Majority of us are struggling to learn a new thing. It is a fact. But, the question is “How willing are we to experience “disequilibrium”?” Most of the time, we are not willing to learn new things, to do something new because it disrupts our mental equilibrium.
But, what a heck! Just do it! With Wifi connection like Chipsmore in my room, I lugged my laptop and stuff to search for other possible places with strong internet connection. Yesterday, I found the perfect place which happened to be empty (no class at that time). So, I knocked on the door of the technician in charge and asked his permission to use the room. I had a blast! The internet connection is so fast but my excitement did not last long. Yeah. Congestion = Traffic problem with the server when everybody wants to use BigBlueButton. Panicky messages kept on coming in (I also sent a message to add to the panicky mode)
But the thing is, we are in this moment together. We do our best and don’t give up.
When I heard that one of my colleagues who is under the category of PUI (Person Under Investigation) still conducted the class using face to face means, I feel shocked, angry, bewildered, confused, numb (the list can go on).
How can a person be so _______________ (fill in the blank)? What was this person thinking? Have you gone ______________ (fill in the blank)?
I really need to learn this new thing fast. I really have to master it well. These are my aims. But when the reality starts to hit me hard, I know that there are some of things that are beyond my control: server congestion.
Kudos to CICT and UTMLead teams who work extra hard and go extra miles to make sure that we can use the available platform to conduct our class. It is not easy to be done. But everybody is doing their best job
I was starting to get panicky when thing happened like this. I got disconnected. I had a crash course session with my colleague on using Google Meet. We experienced some technical glitches. But, never mind. We will try again.
I just renewed my Prezi subscription. I just learn that it has a new feature. Video presentation with the usual Prezi notes. Alhamdulillah. A good news for me. I have started to learn creating video-slides presentation using Prezi. I know that it is a new challenge for me. I know that I might need extra time to learn it well. But I will not give up. I am not in a race to get to any finishing line. I will get it done somehow In sha Allah. May Allah ease my journey to learn these new things.
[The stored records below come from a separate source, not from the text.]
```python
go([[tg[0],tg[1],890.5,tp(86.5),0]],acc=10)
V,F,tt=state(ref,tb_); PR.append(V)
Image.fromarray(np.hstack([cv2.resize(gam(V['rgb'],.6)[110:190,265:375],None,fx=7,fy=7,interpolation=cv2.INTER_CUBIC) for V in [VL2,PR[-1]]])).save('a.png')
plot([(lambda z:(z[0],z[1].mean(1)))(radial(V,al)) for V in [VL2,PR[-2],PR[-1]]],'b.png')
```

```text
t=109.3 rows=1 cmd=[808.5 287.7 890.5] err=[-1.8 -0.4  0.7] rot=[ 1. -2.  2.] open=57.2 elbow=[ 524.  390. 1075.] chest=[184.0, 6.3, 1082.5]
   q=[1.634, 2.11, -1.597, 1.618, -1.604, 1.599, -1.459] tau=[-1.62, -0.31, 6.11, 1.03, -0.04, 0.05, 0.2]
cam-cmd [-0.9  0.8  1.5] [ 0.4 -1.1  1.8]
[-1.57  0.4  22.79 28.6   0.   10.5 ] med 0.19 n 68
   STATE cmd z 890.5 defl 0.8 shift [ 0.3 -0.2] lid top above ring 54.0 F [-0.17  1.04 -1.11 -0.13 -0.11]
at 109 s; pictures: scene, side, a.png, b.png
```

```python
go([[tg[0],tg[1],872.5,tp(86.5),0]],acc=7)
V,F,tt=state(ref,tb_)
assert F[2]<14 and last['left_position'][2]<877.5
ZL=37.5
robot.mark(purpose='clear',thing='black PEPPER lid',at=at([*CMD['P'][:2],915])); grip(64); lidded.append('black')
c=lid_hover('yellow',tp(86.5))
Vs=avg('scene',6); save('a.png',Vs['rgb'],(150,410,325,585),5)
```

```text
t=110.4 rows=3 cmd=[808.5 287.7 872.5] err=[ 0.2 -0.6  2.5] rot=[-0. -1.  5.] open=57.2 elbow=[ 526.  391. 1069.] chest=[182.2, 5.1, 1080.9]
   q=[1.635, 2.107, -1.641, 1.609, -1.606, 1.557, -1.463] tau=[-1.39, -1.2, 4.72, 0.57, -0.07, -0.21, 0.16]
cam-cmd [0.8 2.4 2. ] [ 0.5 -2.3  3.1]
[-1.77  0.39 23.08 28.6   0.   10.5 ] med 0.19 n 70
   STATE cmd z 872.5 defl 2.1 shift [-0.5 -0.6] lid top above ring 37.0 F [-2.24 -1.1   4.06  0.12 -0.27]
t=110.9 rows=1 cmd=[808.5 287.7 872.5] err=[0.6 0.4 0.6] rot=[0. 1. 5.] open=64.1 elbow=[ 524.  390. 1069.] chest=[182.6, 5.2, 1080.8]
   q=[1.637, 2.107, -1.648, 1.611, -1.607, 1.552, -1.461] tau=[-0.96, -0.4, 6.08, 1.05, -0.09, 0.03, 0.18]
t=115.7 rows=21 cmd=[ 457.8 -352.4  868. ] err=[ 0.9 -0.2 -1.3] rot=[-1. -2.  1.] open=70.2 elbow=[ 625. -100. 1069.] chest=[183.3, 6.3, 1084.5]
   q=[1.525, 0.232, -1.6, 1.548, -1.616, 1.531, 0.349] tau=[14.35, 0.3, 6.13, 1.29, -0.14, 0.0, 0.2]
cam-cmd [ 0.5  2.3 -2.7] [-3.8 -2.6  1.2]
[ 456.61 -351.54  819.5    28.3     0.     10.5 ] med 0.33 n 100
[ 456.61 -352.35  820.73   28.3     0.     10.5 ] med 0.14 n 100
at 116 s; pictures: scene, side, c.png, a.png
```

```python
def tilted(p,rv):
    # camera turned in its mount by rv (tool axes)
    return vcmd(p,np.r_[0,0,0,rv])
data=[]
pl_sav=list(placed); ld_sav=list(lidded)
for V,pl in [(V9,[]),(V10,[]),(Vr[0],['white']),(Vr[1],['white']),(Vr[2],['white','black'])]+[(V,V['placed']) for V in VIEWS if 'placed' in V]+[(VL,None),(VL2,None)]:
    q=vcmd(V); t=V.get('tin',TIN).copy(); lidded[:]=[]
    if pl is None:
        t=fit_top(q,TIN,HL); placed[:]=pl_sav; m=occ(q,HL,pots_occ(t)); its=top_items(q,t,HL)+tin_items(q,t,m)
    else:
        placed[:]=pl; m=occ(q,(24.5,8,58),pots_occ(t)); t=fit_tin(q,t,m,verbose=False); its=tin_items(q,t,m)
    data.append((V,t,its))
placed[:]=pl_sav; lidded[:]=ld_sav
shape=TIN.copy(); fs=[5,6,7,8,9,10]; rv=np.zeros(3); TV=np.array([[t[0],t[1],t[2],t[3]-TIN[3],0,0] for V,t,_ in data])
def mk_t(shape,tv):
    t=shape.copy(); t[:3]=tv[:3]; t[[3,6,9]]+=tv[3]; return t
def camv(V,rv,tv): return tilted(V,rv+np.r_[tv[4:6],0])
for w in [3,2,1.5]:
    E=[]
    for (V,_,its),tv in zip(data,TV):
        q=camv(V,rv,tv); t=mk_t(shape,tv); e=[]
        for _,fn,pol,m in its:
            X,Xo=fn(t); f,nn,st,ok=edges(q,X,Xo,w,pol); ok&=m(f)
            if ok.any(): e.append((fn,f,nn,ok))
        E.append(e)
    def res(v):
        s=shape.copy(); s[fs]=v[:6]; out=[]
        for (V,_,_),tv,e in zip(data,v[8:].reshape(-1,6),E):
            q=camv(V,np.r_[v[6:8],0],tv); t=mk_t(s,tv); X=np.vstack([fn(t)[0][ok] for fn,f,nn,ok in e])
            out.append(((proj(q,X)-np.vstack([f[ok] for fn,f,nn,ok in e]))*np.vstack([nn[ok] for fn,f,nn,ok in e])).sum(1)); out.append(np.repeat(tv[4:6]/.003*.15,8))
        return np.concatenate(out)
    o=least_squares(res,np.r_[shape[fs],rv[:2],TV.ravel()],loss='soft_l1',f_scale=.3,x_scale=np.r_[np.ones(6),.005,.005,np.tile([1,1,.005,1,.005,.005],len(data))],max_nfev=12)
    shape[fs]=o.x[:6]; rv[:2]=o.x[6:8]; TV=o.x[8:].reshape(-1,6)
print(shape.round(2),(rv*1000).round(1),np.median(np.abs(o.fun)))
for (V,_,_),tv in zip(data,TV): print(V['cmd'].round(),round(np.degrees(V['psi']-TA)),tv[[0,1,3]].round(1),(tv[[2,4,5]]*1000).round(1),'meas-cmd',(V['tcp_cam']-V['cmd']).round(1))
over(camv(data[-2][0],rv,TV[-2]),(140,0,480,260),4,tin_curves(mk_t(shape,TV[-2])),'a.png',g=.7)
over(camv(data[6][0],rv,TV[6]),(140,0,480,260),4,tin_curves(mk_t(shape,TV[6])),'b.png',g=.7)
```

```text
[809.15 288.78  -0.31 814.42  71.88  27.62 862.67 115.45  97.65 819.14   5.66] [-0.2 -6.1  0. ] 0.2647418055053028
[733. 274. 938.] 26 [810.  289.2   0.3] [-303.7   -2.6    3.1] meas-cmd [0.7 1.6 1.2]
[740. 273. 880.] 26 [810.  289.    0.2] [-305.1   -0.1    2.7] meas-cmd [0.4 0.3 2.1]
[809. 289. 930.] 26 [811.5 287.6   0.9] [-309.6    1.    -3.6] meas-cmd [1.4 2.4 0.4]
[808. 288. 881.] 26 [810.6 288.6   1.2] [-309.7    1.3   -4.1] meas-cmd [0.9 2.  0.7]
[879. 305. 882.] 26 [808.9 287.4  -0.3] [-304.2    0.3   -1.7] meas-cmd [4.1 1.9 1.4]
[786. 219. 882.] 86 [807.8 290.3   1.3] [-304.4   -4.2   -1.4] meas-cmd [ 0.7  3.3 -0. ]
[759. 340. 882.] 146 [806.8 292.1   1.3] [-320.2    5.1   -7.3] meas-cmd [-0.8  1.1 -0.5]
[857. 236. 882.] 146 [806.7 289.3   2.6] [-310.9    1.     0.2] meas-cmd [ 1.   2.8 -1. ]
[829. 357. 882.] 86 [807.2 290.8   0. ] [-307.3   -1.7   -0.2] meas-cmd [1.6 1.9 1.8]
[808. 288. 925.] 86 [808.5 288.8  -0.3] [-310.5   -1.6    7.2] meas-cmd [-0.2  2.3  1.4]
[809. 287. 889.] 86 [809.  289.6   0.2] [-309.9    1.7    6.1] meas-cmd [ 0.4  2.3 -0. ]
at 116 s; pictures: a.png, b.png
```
Alhamdulillah. I did my first online class with lots of technical glitches and whatsnot. With no video sharing (I learn later on that it is due to restriction that the library imposes on its users) and just audio sharing mode, I just conducted my class. Just do it! The technical glitches are due to some unforeseen things. Well, things happen when we are least expected it, right?
While I was struggling to overcome the technical glitches, some of my colleagues like Dr Narina and Dr Nor Azean tried to help me but there is nothing much can be done when things are just out of our hand. Kudos to them for giving me support when I (badly) needed one.
I was feeling helpless and when things happened like that, my normal reaction is crying. Alhamdulillah Dr Narina came with her husband just on time when I just about to shed my tears. But I guess they can sense it looking at my pale panicky face.
Dr Narina captured some videos of me panicking. Alhamdulillah, I can’t upload the video here because this webpage does not allow video sharing (tongue in cheek remark!). But here are some pictures to see me while in action.
I created a feedback form on the elearning. I told my students don’t hesitate to give their comments even though it is negative. I know their comments is not attacking me personally but rather giving me valuable information to improve my teaching.